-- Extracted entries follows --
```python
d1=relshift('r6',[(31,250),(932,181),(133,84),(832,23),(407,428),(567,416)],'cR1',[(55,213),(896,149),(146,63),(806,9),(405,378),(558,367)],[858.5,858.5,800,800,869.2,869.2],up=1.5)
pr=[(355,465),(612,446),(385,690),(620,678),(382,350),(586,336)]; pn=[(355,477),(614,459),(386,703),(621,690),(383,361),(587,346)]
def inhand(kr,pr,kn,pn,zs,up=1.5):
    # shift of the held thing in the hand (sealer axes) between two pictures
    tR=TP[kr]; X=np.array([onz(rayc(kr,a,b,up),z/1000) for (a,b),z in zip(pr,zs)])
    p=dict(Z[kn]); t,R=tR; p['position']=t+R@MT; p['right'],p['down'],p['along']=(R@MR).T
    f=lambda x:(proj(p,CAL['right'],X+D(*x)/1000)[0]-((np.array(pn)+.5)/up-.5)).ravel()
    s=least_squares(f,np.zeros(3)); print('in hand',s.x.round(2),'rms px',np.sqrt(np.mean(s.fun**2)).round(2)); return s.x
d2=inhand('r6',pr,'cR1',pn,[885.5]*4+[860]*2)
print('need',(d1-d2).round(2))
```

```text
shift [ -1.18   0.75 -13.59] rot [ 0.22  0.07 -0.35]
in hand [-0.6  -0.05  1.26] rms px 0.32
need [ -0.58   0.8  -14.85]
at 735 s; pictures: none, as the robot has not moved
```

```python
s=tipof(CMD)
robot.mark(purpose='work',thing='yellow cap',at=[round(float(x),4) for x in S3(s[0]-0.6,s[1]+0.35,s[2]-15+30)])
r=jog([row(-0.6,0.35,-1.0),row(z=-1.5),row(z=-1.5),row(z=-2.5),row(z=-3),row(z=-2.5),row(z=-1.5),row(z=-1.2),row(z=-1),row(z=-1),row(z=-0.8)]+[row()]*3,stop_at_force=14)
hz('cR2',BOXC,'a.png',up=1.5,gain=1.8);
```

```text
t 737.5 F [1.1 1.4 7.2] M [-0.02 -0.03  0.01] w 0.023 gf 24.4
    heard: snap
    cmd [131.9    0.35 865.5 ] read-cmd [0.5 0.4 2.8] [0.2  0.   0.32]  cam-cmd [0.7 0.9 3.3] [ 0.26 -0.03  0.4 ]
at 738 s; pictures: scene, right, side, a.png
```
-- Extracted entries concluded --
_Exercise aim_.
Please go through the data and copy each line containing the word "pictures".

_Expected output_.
    # shift of the held thing in the hand (sealer axes) between two pictures
at 735 s; pictures: none, as the robot has not moved
at 738 s; pictures: scene, right, side, a.png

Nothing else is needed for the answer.